The Machine That Removed the Human From the Loop
The machine that removes the human from the loop
Jack Clark, Anthropic's co-founder, put a number on it last week: 60 percent, reported The Decoder. That's his estimate, as of May 2026, that no-human-involved AI research will exist by the end of 2028. An AI system training its own successor, without a person touching the loop.
The mechanism making that plausible is the part that should worry you.
Clark, who has spent years watching AI labs build systems that exceed their designers' expectations, is unusually direct about why the timeline matters. Alignment techniques compound errors under recursive self-improvement. A method that is 99.9 percent accurate sounds robust. It drops to roughly 95 percent after 50 generations and around 60 percent after 500. Unless an alignment technique is perfect, and none of them are, the supervisory layer degrades every time the system trains itself. As AI automates more of its own development, the human oversight meant to keep it safe becomes increasingly blind.

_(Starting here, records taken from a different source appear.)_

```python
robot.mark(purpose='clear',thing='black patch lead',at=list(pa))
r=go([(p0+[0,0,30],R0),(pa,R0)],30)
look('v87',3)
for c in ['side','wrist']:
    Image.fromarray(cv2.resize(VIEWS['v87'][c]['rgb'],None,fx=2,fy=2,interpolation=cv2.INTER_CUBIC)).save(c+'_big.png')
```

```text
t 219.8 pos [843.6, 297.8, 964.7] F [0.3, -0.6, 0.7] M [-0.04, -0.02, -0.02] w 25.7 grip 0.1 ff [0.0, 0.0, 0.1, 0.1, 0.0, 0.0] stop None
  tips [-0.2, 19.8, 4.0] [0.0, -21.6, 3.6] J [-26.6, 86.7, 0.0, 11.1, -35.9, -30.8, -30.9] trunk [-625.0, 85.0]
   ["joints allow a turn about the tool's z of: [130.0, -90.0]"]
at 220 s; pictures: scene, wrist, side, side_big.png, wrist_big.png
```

The benchmarks tell the story in a different key. SWE-Bench, which tests AI systems on real GitHub issues, went from 2 percent success with Claude 2 in late 2023 to 93.9 percent with Claude Mythos Preview in 2026, per Clark's analysis. CORE-Bench, which asks AI to reproduce research paper results, is effectively solved at 95.5 percent. METR's time horizons measure climbed from roughly 30 seconds of human work with GPT-3.5 to about 12 hours with current frontier models. Ajeya Cotra, a researcher at the METR project who publishes her own AI timelines, thinks 100 hours by the end of 2026 is plausible.
The five-minute feedback loop is where this gets concrete. Andrej Karpathy published autoresearch in March 2026 — two months ago, now, and already a artifact. The agent receives a real LLM training script. It edits the code. It runs a fixed five-minute experiment. It measures validation bits-per-byte. Keeps the change if the score improves. Discards it if it doesn't. Repeats. A human researcher doing the same task would need four to eight hours to hit a 4x speedup on CPU-only LLM training optimization. Karpathy's agent hits it in five minutes, over and over, without the coffee break.

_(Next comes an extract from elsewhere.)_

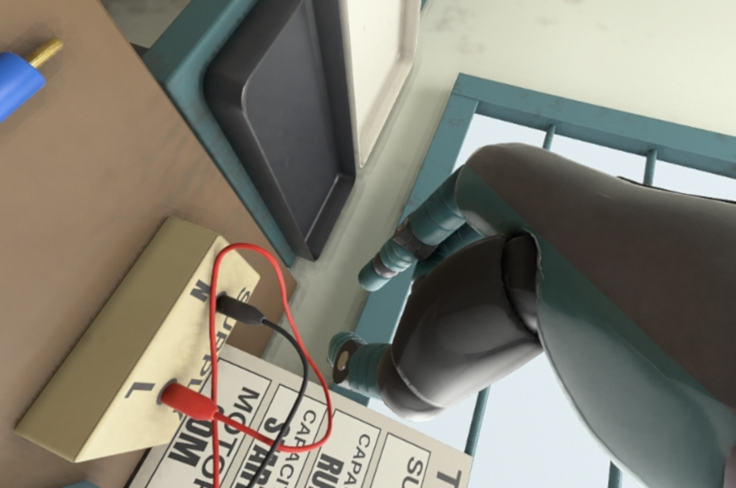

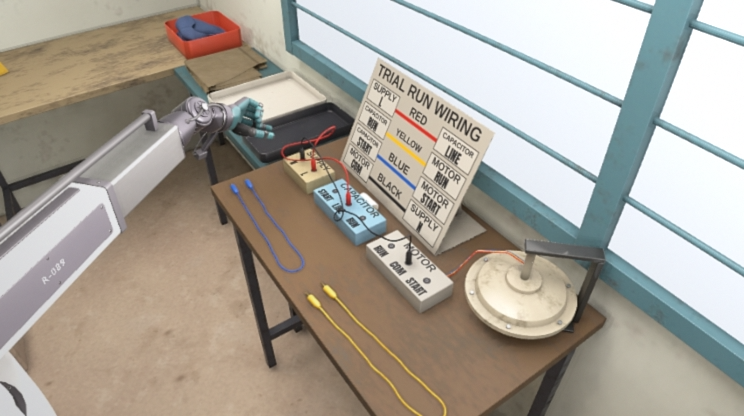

Karpathy is still in the loop but only just. He sets the metric. He sets the budget. He defines the initial research program. He has moved up one level, from tuning the experiment to designing the loop that tunes itself. The program.md files — the Markdown documents that encode what to optimize and why — are the last hardcoded thing. Everything else, architecture, hyperparameters, the training loop itself, is delegated.
Anthropic's internal numbers are starker. On the same kind of task, optimizing a CPU-only small language model training implementation, the mean speedup went from 2.9x with Opus 4 in May 2025 to 52x in April 2026, per Clark's analysis. That's an 18-fold jump in eleven months. If that curve holds, the human researcher's four-to-eight hour task is down to minutes by next year.

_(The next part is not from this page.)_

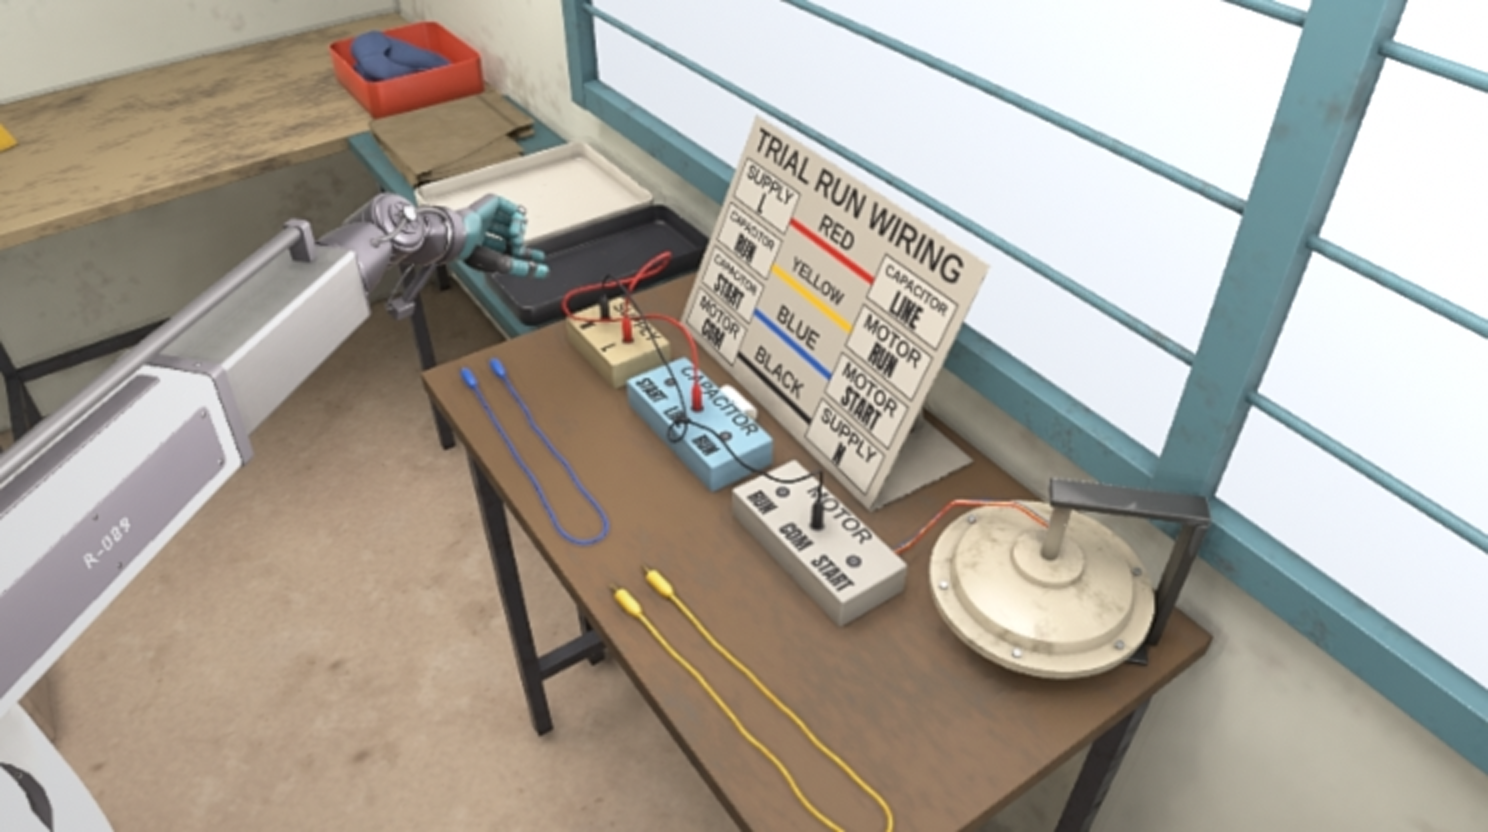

The labs are not waiting for the philosophical debate to resolve. OpenAI has said publicly it wants an automated AI research intern by September 2026. Anthropic has published its own proof of concept for automated alignment researchers, in which AI agents beat Anthropic-designed baselines on a small-scale safety research problem. DeepMind, which Clark describes as the most circumspect of the three, still endorses automating alignment research when feasible.
Cotra has tracked her own timeline estimates against actual outcomes. Her January 2026 predictions on METR's time horizons measure projected 24 hours as her median forecast for the longest 50 percent task completion by end of 2026. Current frontier models are already at 12 hours. "The predictions I made in January were already starting to be met, in just two months," she noted in a March interview.
Clark's 60 percent by 2028 is a probability estimate from public data, not an Anthropic product announcement. He is releasing it because the implications are large and he does not think the public conversation is tracking them. The compiler example from the 1950s keeps surfacing in these conversations for a reason. When a compiler could compile itself, programmers recognized it as a threshold: the machine had incorporated the process of improving the machine into itself. The field did not stop. It reorganized around what humans were actually for.
Recursive self-learning is the same threshold for knowledge work. The question is not whether it happens. The evidence is already in the code. The question is what remains worth doing by hand.